Most gardens were a mixture of vegetables and fruits, one almost exclusively herbs, and a few primarily flowers. All were beautiful to view, displaying so much food and color in a city environment. Each one was organic and an expression of the gardener’s love of growing food and flowers. The estimated 50 to 60 attendees on the tour, mostly city residents, saw one, several, or possibly all 12 gardens.
One of those gardens was a smaller plot (about 250 square feet) just three blocks from City Hall. It used just about every bit of space around the house that gets any sun. A person walking on the sidewalk outside the house could bend down and pick a head of lettuce. It might have seemed the least attractive garden of the 12, but it utilized the space it had more efficiently than any other. Impressive!
Another was almost an entire front and large backyard that produced nearly a year’s supply of vegetables and fruits. Two other gardens consisted of wood-framed garden beds that served a senior citizen housing project and a recovery community center.
Following the tour, gardeners evaluated it. Issues discussed included using space more efficiently, promoting school gardens and composting, encouraging one-to-one conversations with potential gardeners, and creating more of a sense of community and sustainability.

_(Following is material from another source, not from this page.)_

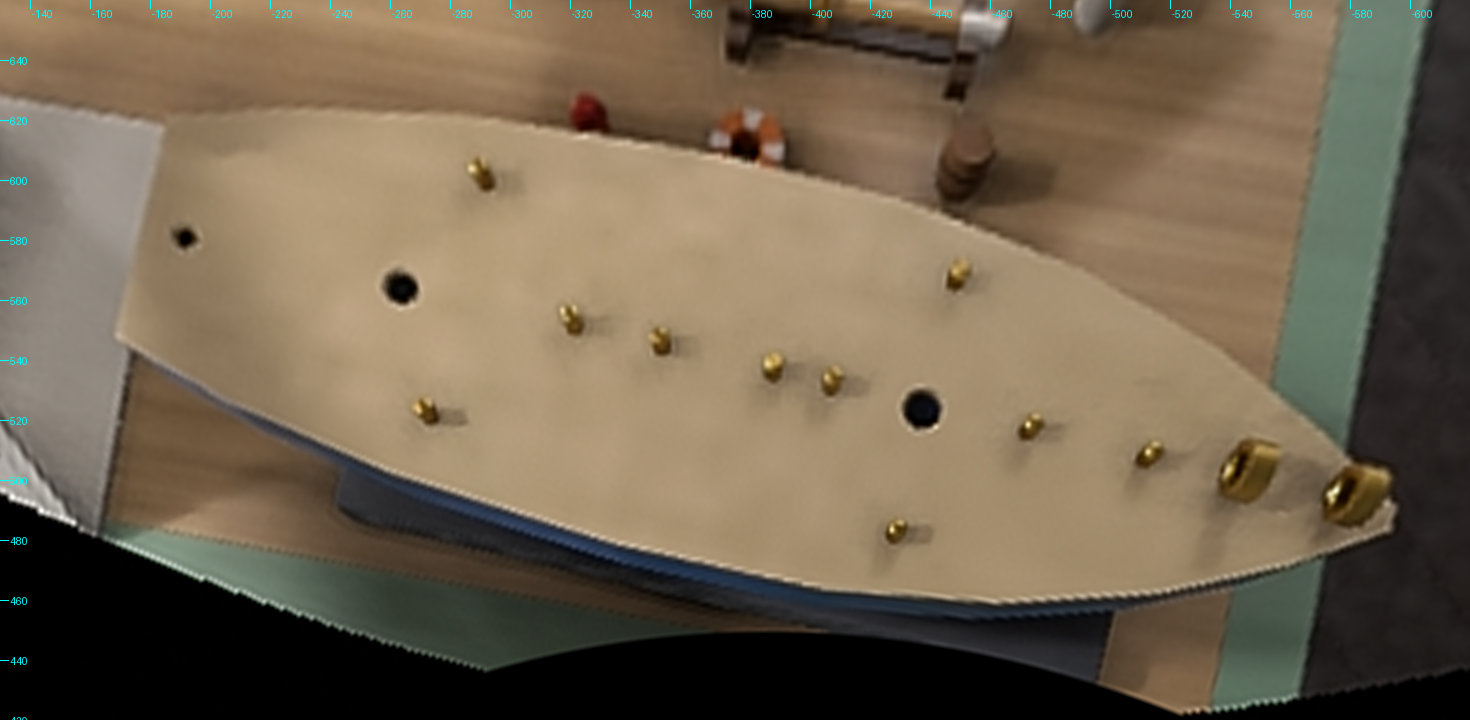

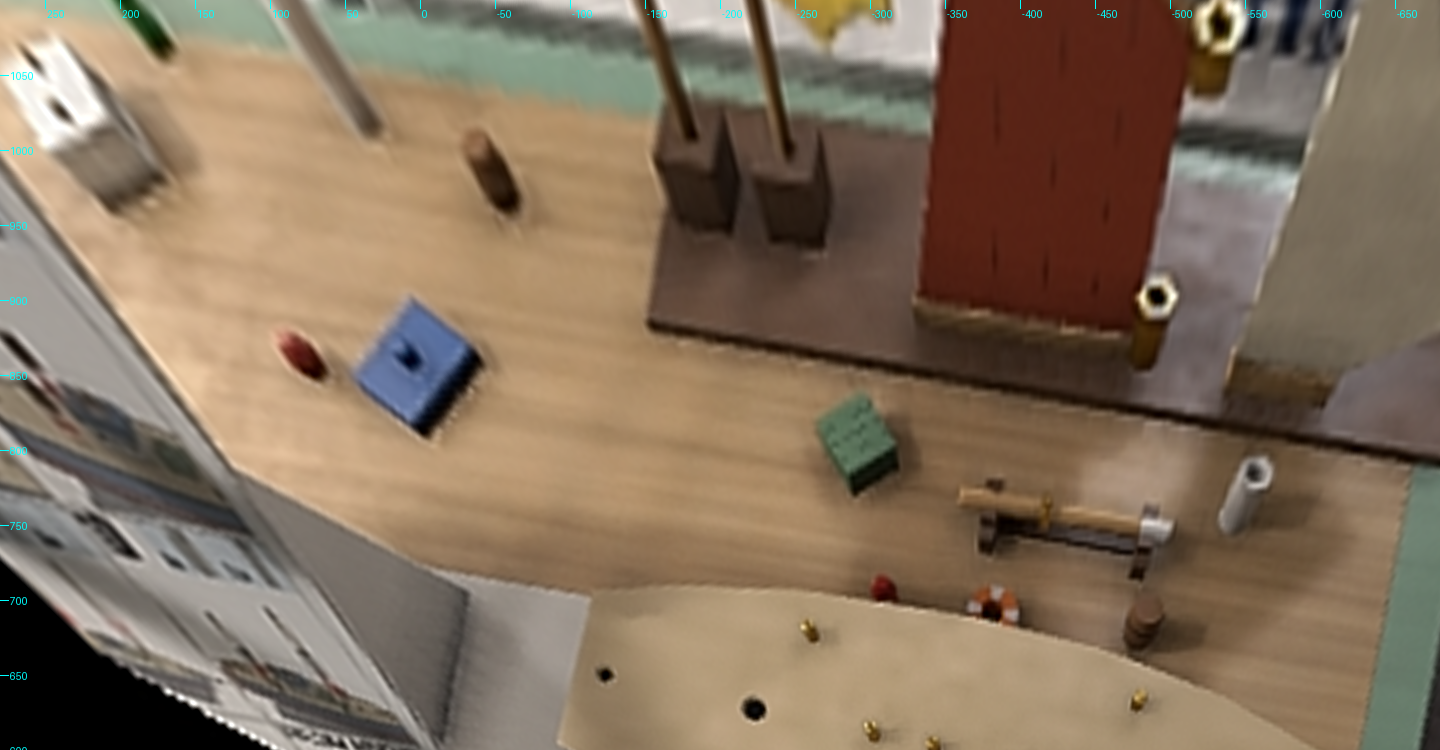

The movement for urban gardening has begun. Food AND Medicine (FAM), a group supporting workers in the Bangor area, also has a program promoting food security through community gardens. FAM was active with the Urban Garden Tour and may sponsor it in 2024. Since 2016, it has built or supported 31 gardens with 50 beds in Bangor, Brewer and nearby Orono.
There are other garden tours, but they tend to be fancy gardens used as a fundraiser. Our goal in Bangor-Brewer was strictly educational: to encourage more people in the two cities to “grow your own” and reap the benefits of a garden inside and outside their home or apartment.
City dwellers should get ready to abandon the grass in their yard and turn it into fresh, local, healthy and delicious food and beautiful flowers instead. It’s good for people and the planet. We hope to hold another Urban Garden Tour in 2024.
Larry Dansinger gardens in Bangor, Maine, and was an organizer of the 2023 Urban Garden Tour.